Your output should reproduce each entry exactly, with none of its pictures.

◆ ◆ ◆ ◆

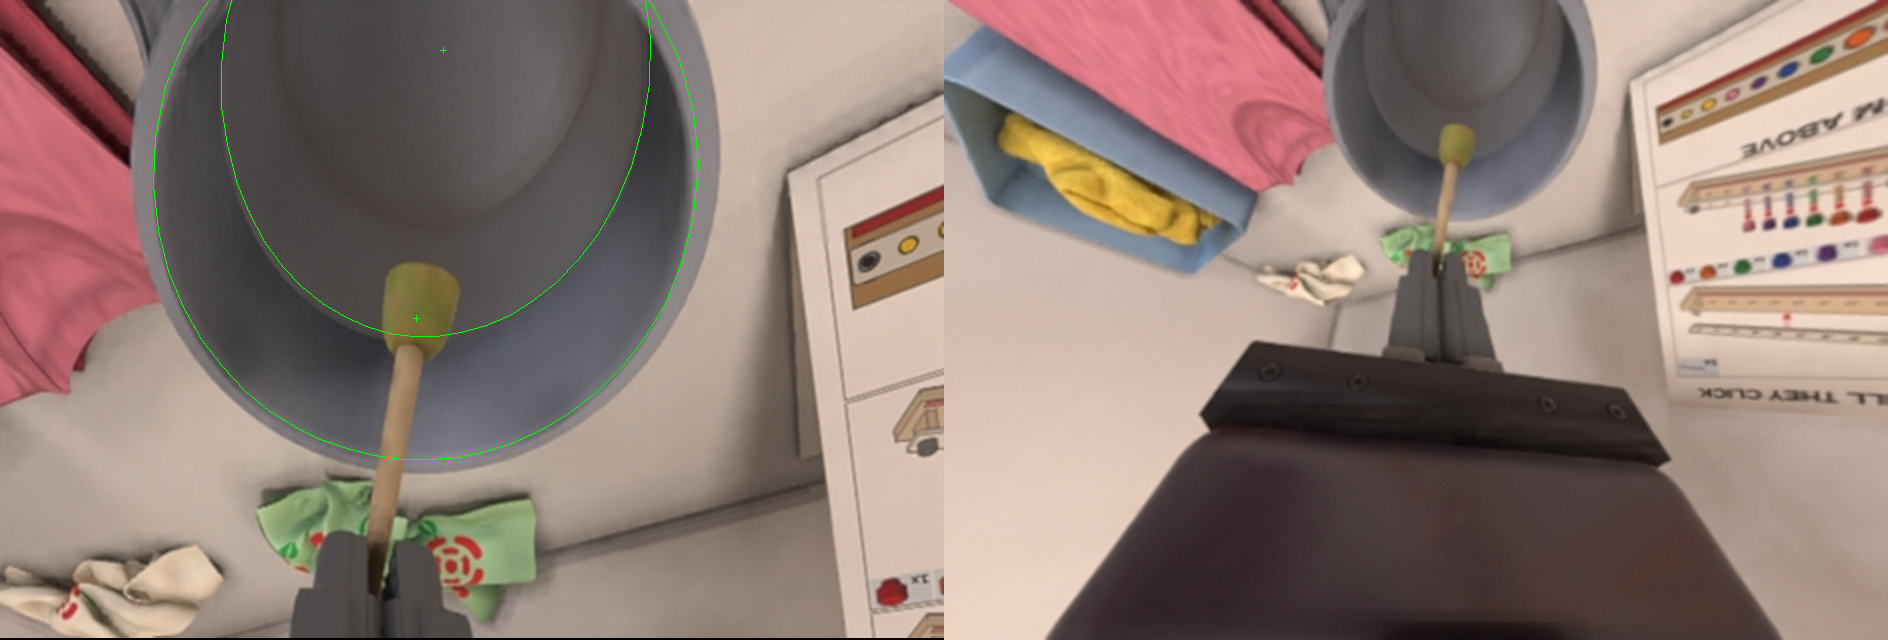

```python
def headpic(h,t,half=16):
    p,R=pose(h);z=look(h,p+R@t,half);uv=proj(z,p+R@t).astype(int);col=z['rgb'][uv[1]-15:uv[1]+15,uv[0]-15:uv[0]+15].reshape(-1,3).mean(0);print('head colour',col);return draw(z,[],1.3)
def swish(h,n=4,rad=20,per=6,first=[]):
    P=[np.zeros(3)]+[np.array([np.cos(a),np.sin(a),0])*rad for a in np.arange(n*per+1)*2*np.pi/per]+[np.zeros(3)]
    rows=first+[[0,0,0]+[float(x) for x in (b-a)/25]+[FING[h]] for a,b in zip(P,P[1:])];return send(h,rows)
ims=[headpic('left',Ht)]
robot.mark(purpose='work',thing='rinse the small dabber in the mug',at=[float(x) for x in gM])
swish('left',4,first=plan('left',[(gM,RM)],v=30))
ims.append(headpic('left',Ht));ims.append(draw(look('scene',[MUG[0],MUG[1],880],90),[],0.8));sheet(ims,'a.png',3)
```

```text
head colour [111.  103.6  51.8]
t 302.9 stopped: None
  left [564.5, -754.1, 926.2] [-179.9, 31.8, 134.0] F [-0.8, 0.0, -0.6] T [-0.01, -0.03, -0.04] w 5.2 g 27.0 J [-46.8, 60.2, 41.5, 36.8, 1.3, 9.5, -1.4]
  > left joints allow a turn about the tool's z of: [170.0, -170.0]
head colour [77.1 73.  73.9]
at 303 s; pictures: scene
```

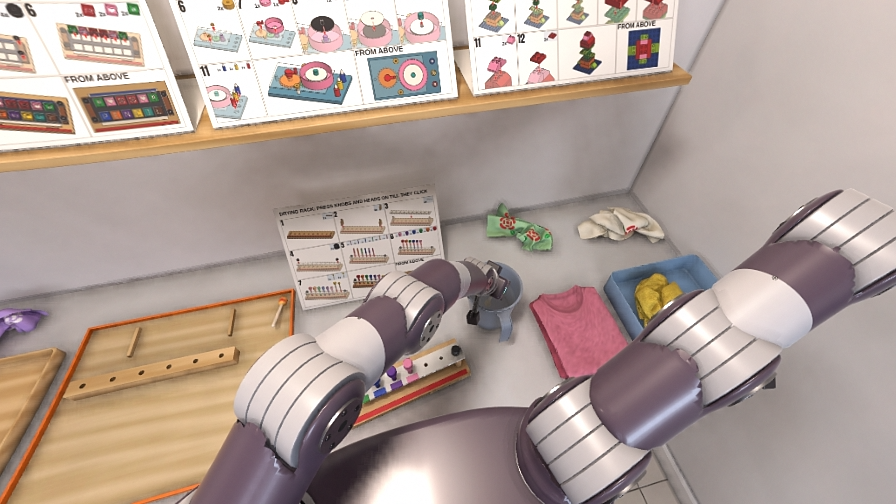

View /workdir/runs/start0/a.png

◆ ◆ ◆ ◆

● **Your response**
```python
def headpic(h,t,half=16):
    p,R=pose(h);z=look(h,p+R@t,half);uv=proj(z,p+R@t).astype(int);col=z['rgb'][uv[1]-15:uv[1]+15,uv[0]-15:uv[0]+15].reshape(-1,3).mean(0);print('head colour',col);return draw(z,[],1.3)
def swish(h,n=4,rad=20,per=6,first=[]):
    P=[np.zeros(3)]+[np.array([np.cos(a),np.sin(a),0])*rad for a in np.arange(n*per+1)*2*np.pi/per]+[np.zeros(3)]
    rows=first+[[0,0,0]+[float(x) for x in (b-a)/25]+[FING[h]] for a,b in zip(P,P[1:])];return send(h,rows)
ims=[headpic('left',Ht)]
robot.mark(purpose='work',thing='rinse the small dabber in the mug',at=[float(x) for x in gM])
swish('left',4,first=plan('left',[(gM,RM)],v=30))
ims.append(headpic('left',Ht));ims.append(draw(look('scene',[MUG[0],MUG[1],880],90),[],0.8));sheet(ims,'a.png',3)
```

```text
head colour [111.  103.6  51.8]
t 302.9 stopped: None
  left [564.5, -754.1, 926.2] [-179.9, 31.8, 134.0] F [-0.8, 0.0, -0.6] T [-0.01, -0.03, -0.04] w 5.2 g 27.0 J [-46.8, 60.2, 41.5, 36.8, 1.3, 9.5, -1.4]
  > left joints allow a turn about the tool's z of: [170.0, -170.0]
head colour [77.1 73.  73.9]
at 303 s; pictures: scene
```


View /workdir/runs/start0/a.png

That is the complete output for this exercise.